Holy Hannah. Can you spell d-y-s-f-u-n-c-t-i-o-n and m-i-s-e-r-y?
I want to think the main characters in this movie are just cinematic creations—the vitriolic pill-popping Violet and her three daughters—tight-jawed, unforgiving Barbara, quietly wounded, faithful Ivy, New Age escapist Karen. But no.
The film induced too many pangs of recognition … reminders of my own alcoholic step-father and his verbal abuse; the unhappy weirdness of so many of my friends’ parents growing up; Mommy Dearest sitting on book shelves; alcohol and drug abuse statistics; news stories. And from the murmurs, gasps and reactions of the audience it seemed pretty much everyone else in the theater was personally affected too.
“I always wondered if my mother killed my father,” the middle-aged woman behind me stated calmly to her seat-mate as the credits rolled.” Really?
“I always knew I’m fucked-up because of my mother,” another woman said, strolling past on her way to the door.
“Holy crap.” Francesca, the friend I’d gone to the film with, turned to me, eyes wide. “Is the world really like this?”
Is it? I’d like to know! Comments please!
For sure the film drives home the point of just how much pain there is locked up in human beings—and how suffering, meanness and abuse are passed from one generation to the next. The sins of the fathers and mothers as it were—not “sin” as in doing bad and wrong, but sin as in missing the mark on life—relentlessly passed from one generation to the next, century after century until…?
Until we get to see it.
Sin was originally an archery term that meant you “missed the mark” or bulls eye—your targeted goal. And what is the targeted goal of life anyway? Being a better person? Figuring out how it all works? Having fun? Contributing to the wellbeing of the whole? Having interesting experiences? If so, surely we’re ready to stop seeing this kind of experience as interesting? Like, maybe soon we’ll have had our fill of meanness and sorrow and be ready to call these kinds of people and their drama-filled lives “boring?”

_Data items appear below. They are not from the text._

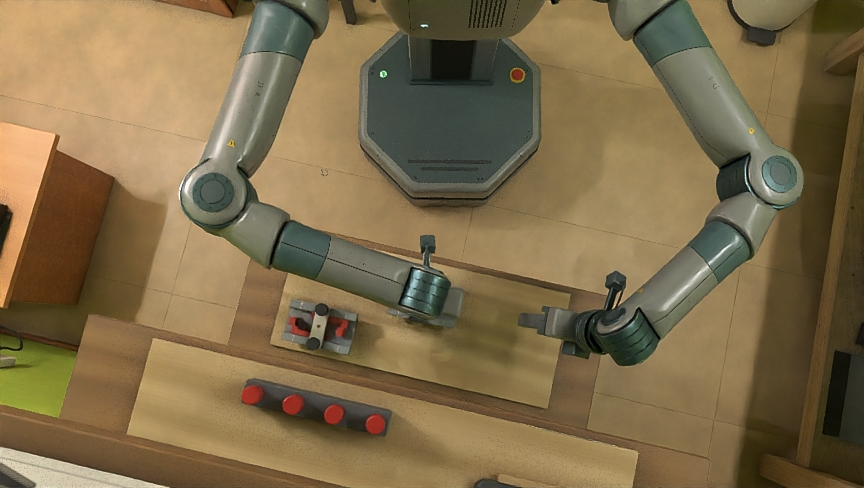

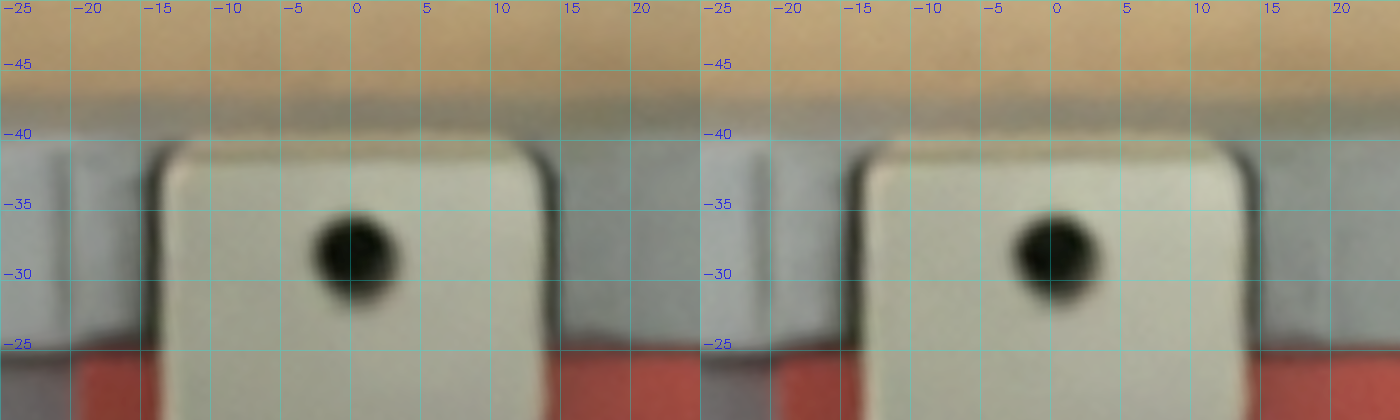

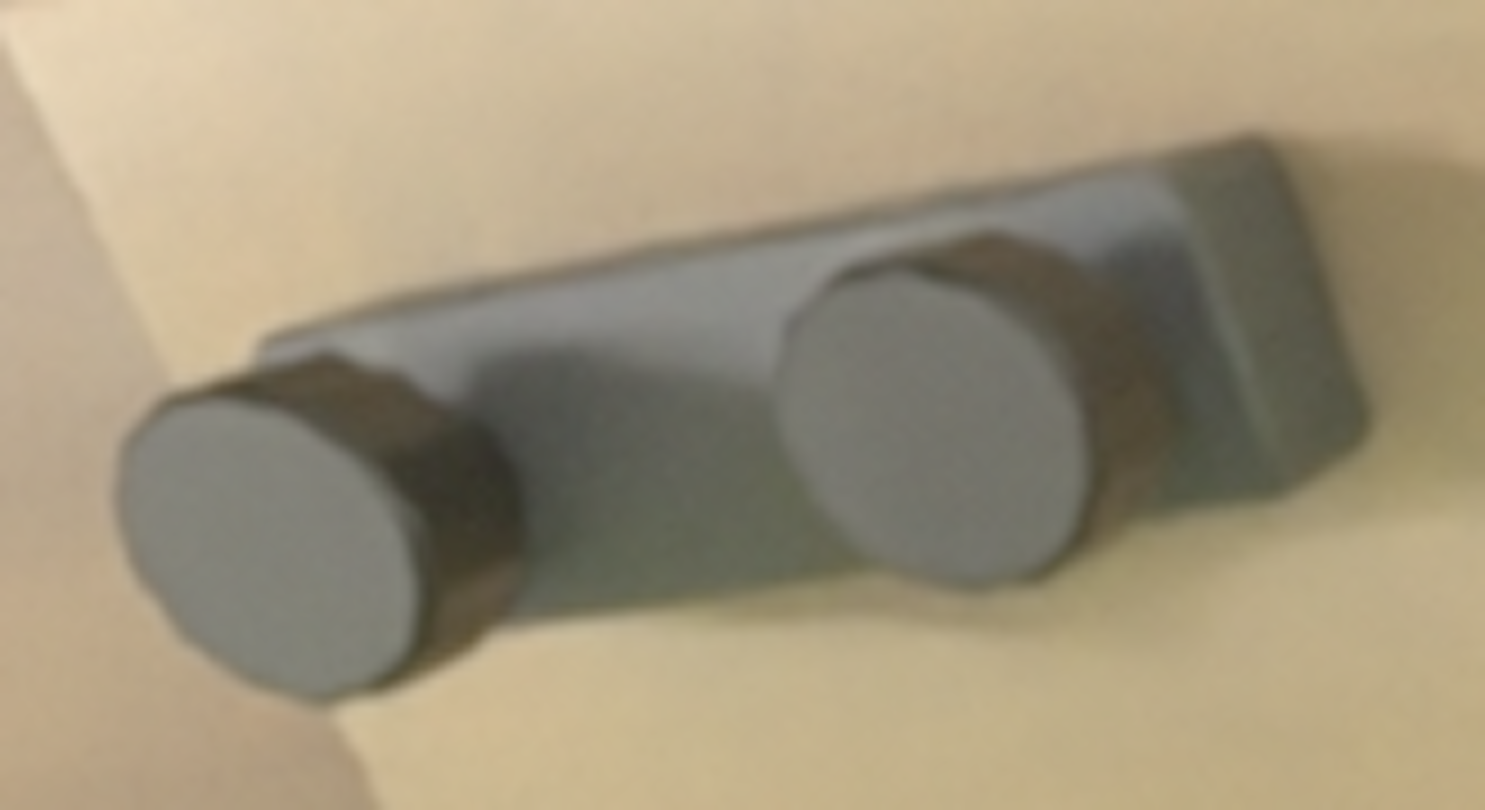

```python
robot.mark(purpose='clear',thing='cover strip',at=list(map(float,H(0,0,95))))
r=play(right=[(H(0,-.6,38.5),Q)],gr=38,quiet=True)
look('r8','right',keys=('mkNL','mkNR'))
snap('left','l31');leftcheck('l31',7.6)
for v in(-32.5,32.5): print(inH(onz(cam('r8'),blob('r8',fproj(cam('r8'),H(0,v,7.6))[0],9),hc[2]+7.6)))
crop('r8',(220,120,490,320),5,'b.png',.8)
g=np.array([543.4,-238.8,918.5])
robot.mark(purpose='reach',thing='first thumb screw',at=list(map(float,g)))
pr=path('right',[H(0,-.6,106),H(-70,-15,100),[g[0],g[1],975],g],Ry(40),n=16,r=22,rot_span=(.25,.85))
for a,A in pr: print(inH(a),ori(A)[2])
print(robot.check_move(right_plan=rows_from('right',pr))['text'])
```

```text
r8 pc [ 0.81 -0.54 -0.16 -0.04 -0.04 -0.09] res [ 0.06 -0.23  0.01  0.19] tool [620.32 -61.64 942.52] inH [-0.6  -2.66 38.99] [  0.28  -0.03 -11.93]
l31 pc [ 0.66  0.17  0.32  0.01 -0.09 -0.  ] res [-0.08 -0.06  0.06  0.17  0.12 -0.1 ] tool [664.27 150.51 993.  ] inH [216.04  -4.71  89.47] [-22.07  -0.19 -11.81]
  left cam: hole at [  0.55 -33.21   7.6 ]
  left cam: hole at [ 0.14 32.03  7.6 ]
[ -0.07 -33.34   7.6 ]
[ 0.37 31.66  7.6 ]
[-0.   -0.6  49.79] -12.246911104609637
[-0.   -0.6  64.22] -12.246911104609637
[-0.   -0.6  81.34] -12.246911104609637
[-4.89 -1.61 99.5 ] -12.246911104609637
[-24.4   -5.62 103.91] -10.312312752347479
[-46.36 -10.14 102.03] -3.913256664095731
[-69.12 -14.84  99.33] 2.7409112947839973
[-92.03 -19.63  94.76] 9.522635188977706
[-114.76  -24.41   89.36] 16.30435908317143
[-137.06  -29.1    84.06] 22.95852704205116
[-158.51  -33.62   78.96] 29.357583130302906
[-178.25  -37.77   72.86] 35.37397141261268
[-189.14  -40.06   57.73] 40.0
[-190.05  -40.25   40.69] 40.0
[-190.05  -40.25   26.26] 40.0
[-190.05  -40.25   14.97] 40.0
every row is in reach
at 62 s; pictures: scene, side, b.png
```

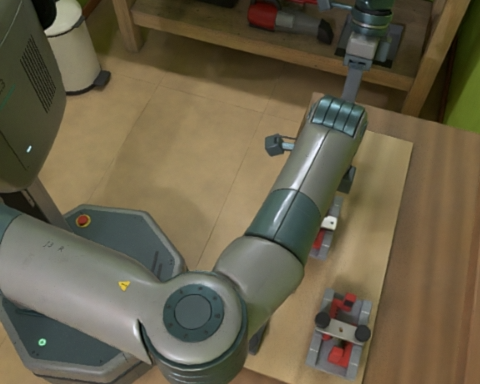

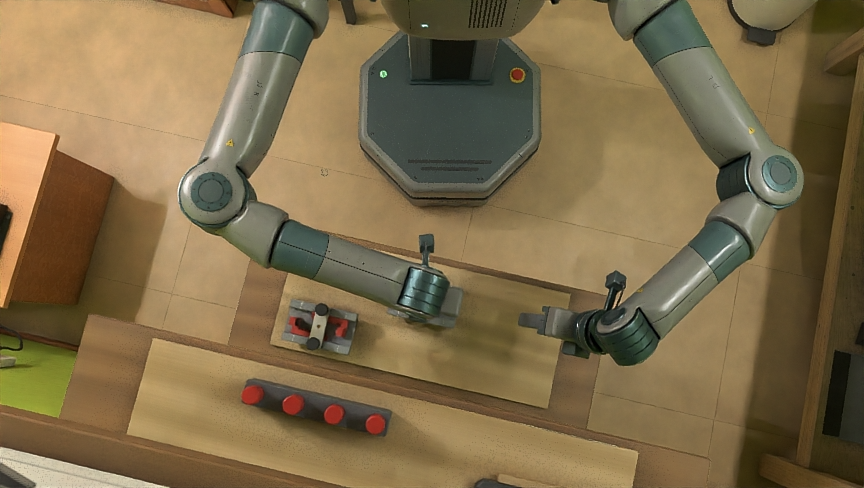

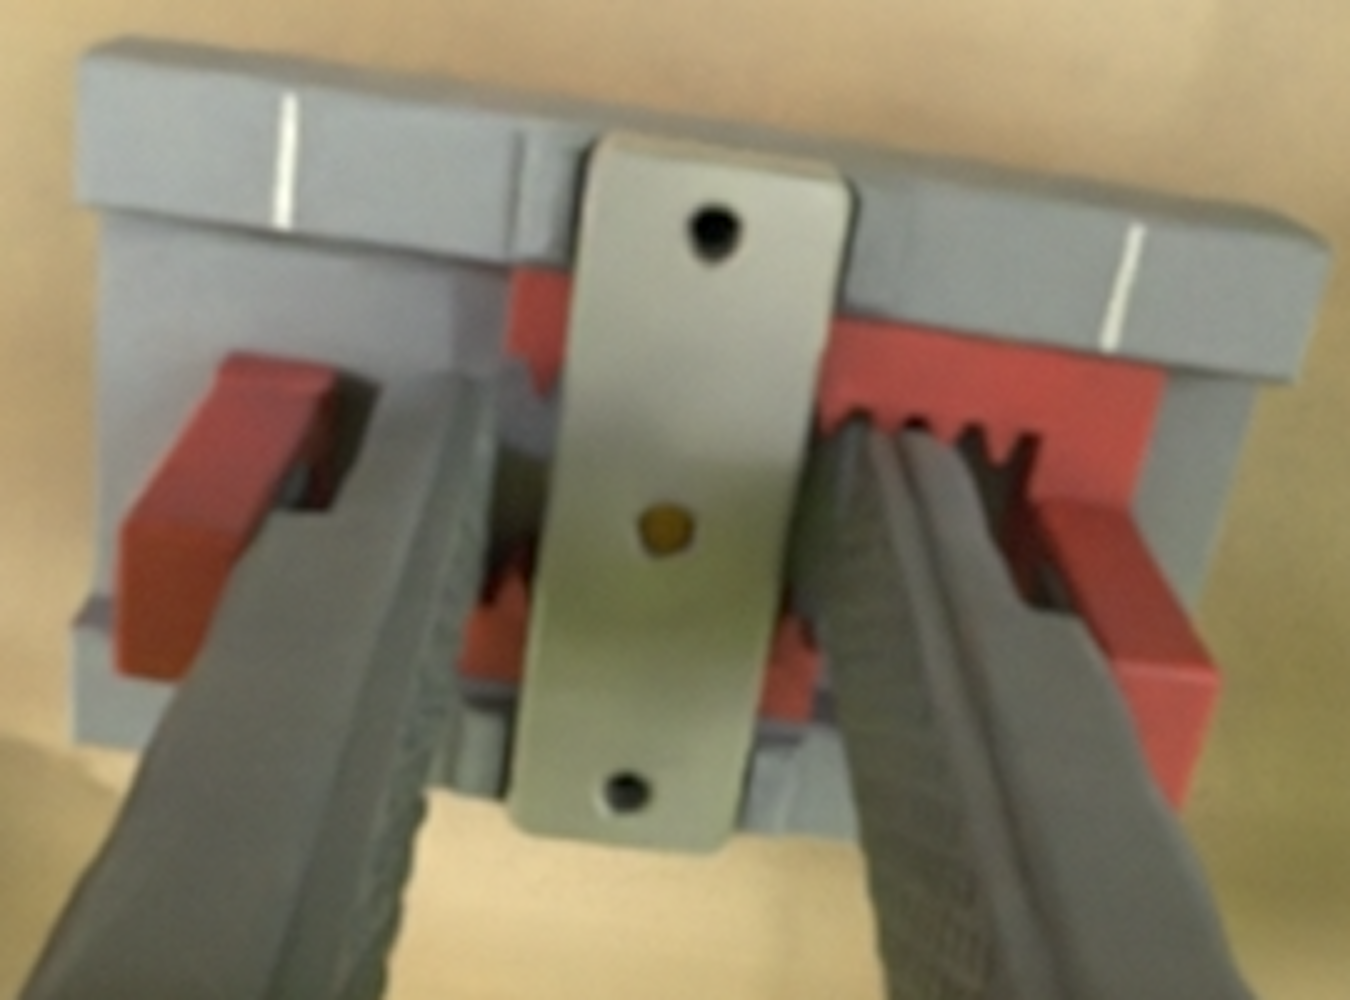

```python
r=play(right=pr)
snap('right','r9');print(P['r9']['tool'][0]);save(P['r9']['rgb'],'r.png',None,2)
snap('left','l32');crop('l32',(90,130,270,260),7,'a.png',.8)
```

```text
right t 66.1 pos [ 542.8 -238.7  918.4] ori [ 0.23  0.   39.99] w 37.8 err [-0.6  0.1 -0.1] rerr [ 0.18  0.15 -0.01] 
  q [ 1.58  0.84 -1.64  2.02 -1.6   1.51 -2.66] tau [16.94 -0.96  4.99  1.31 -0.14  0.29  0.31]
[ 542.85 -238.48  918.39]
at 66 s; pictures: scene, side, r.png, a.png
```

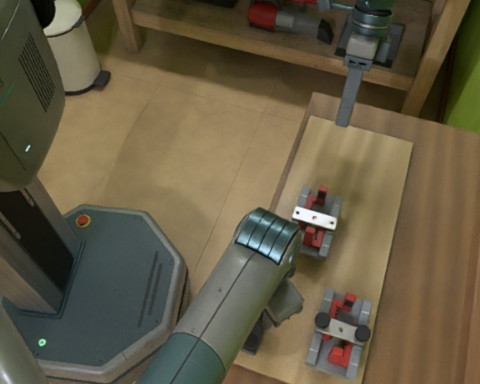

But until that happens audiences will pay to see stories like these. It’s what theatre was designed to do from the most ancient times.
Stories let us witness ourselves. They let us stand (and sit!) safely outside our pain and see how it contaminates and ruins everything—how we unconsciously contaminate and ruin everything—how the bleakness that rules so much of our lives happens.
The camera zooms into Violet’s face as she sits on the swing telling the story of her mother’s Christmas present to her and we get it. We can’t hate her. We want to, just like her daughters and everyone else around her want to. But she is us. Her story is our story, tirelessly passed along—the story of the ravening dark Goddess that lives in us all; the maddened Goddess that shows herself most clearly through women.
Beyond doubt, August: Osage County is a story of the Fall of Woman and what has happened to her. The men, who clearly are not without their flaws, mostly move around as loving foils enduring their abuse. Even Violet’s husband’s suicide occurs off-screen. It isn’t important. It’s simply the kind of normal fall-out that happens when The Feminine is too deeply wounded to care about anything or anyone anymore.
The image of The Feminine we enjoy seeing and being around does not live in this film. The light side of the Goddess is beautiful, lyrical, self-sacrificing, loving, passionate, compassionate and inspiring—like Arwen, the elven beloved of Aragorn in Lord of the Rings. In Violet we see the opposite. Here She is the equivalent of the Orc and the Uruk-hai—the fallen elves, tortured and mutilated beyond endurance until they become a force for evil.
The blessing of August: Osage County is that here evil has a human face on it and we are able to see Violet is not evil at all, just wounded. We are able to see what pain does—how it looks, what it says, how it lashes out—and finally have compassion. We see the light, love, beauty and hope in us all—the woman in Violet’s wedding picture—marred and twisted into unrecognizability and we feel for her and feel for ourselves.
It’s not an easy movie to watch. But then life is not an easy movie to live. And there is hope. One day all of us will get in a truck in our pajamas and move on.